Don’t Tell A Strong Girl She’s Just Pretty

Larisa Birta

Don’t tell her she’s pretty when you don’t even know any of the hardships she’s been through just to be called anything but that.

Don’t tell her she’s pretty when you don’t know how many roads she avoid crossing, how many times she changed her route just to avoid the snickers and grunts of men who, in some twisted way, thought catcalling someone is alright.

Don’t tell her she’s pretty when she can’t even wear the clothes she likes to put on because apparently the people around her would think that she’s asking for it.

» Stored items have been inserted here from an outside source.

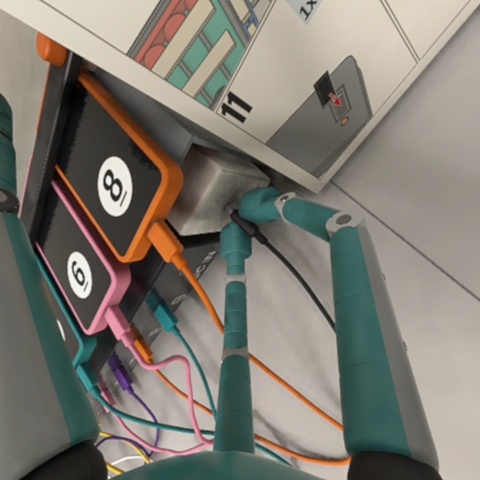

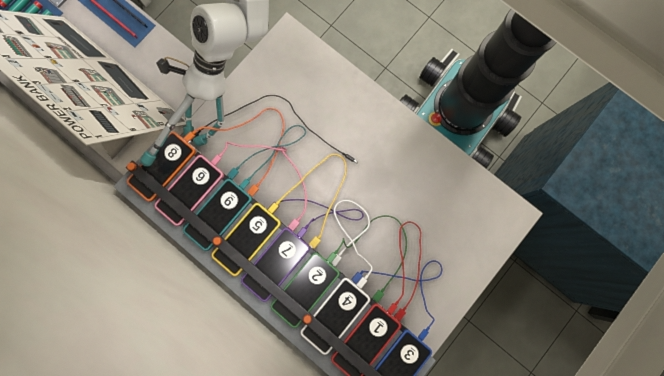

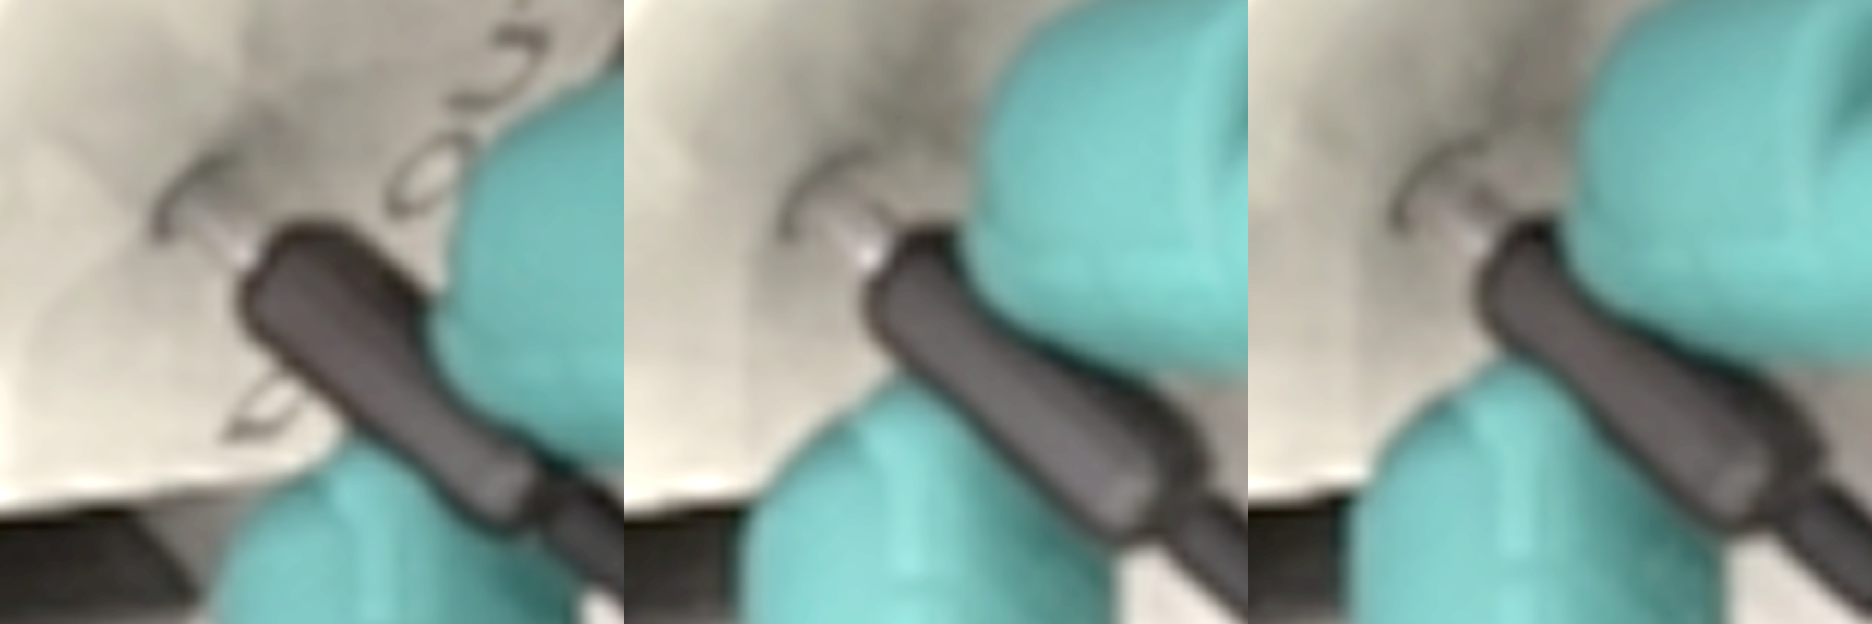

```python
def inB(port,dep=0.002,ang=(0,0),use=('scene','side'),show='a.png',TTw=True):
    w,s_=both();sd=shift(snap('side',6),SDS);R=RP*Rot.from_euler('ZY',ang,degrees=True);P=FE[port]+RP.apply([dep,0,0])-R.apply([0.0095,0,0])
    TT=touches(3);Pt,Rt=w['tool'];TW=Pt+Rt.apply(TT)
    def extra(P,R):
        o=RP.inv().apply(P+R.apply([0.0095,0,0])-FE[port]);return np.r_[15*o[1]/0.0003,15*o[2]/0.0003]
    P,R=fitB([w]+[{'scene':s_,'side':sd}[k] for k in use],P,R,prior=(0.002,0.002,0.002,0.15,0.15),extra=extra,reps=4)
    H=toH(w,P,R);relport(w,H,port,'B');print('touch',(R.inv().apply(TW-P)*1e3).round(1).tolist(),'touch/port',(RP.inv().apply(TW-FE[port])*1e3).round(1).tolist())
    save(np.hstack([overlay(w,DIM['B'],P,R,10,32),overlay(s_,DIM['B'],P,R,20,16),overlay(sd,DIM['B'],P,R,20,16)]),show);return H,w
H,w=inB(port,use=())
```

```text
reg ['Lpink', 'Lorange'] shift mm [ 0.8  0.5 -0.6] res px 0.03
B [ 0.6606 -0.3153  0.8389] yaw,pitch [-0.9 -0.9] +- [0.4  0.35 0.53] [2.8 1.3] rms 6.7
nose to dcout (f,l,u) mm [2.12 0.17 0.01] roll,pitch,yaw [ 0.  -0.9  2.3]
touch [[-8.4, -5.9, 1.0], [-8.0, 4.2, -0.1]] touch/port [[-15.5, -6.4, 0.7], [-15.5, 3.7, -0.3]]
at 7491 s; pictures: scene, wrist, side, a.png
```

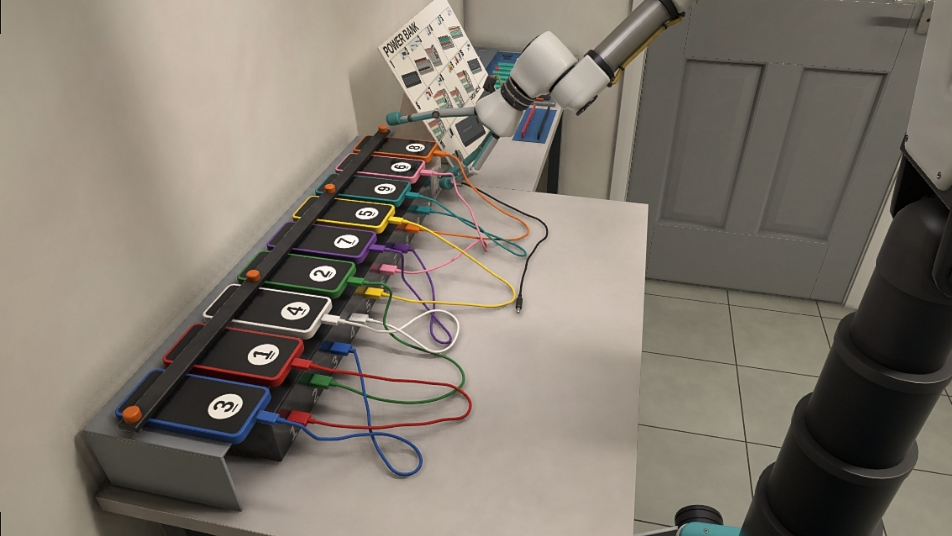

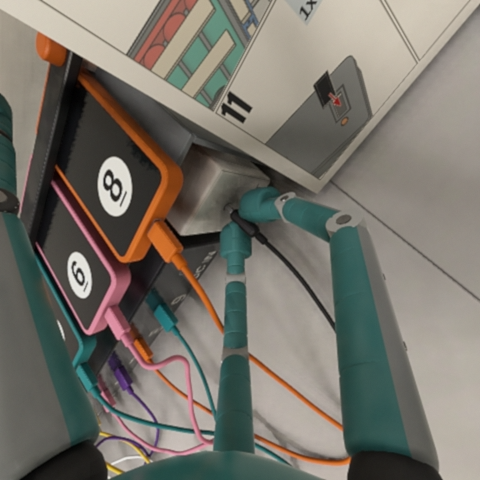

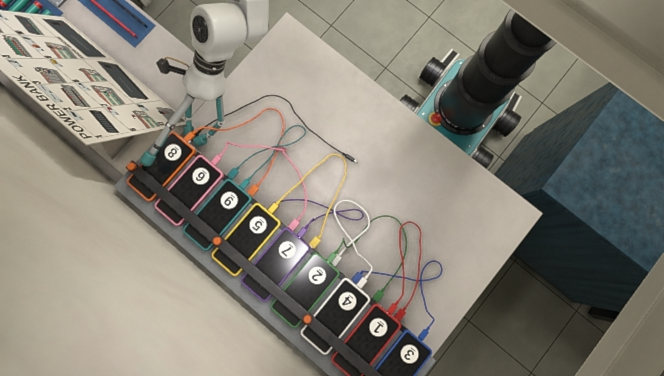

Don’t tell her she’s pretty when you don’t know what she sees every time she looks at herself in the mirror. You don’t see every flaw, every scar, every mark she heedfully hides from everyone.

Don’t tell her she’s pretty when every night she drowns in the voices telling her that she’s just that. When every morning she wakes up, she has to convince herself that she could always be more. That she has her own talents and abilities and that she can follow her dreams and become the very person she aspires to be.

Don’t tell her she’s pretty when she constantly have to remind herself that being just pretty doesn’t define her.

Don’t tell her she’s pretty when she poured herself into so many things, worked hard day and night just so that she could have achievements of her own. You can’t tell her she’s pretty when she strives to light up the lives of the people she meets, when she loses herself just so that other people could find theirs. When she has sacrificed so much, you can’t tell her she’s just pretty.

Don’t tell her she’s pretty when her problems are ridiculed and thought of as silly just because. ‘At least you’re still pretty’, ‘You won’t need that, you have your looks’, ‘You can get away with that, just use your face’, ‘Being pretty must have saved you from a lot of trouble, huh?’ How could they tell that to her when she’s asking for just some comfort, some help. What does her face have anything to do with what she’s going through?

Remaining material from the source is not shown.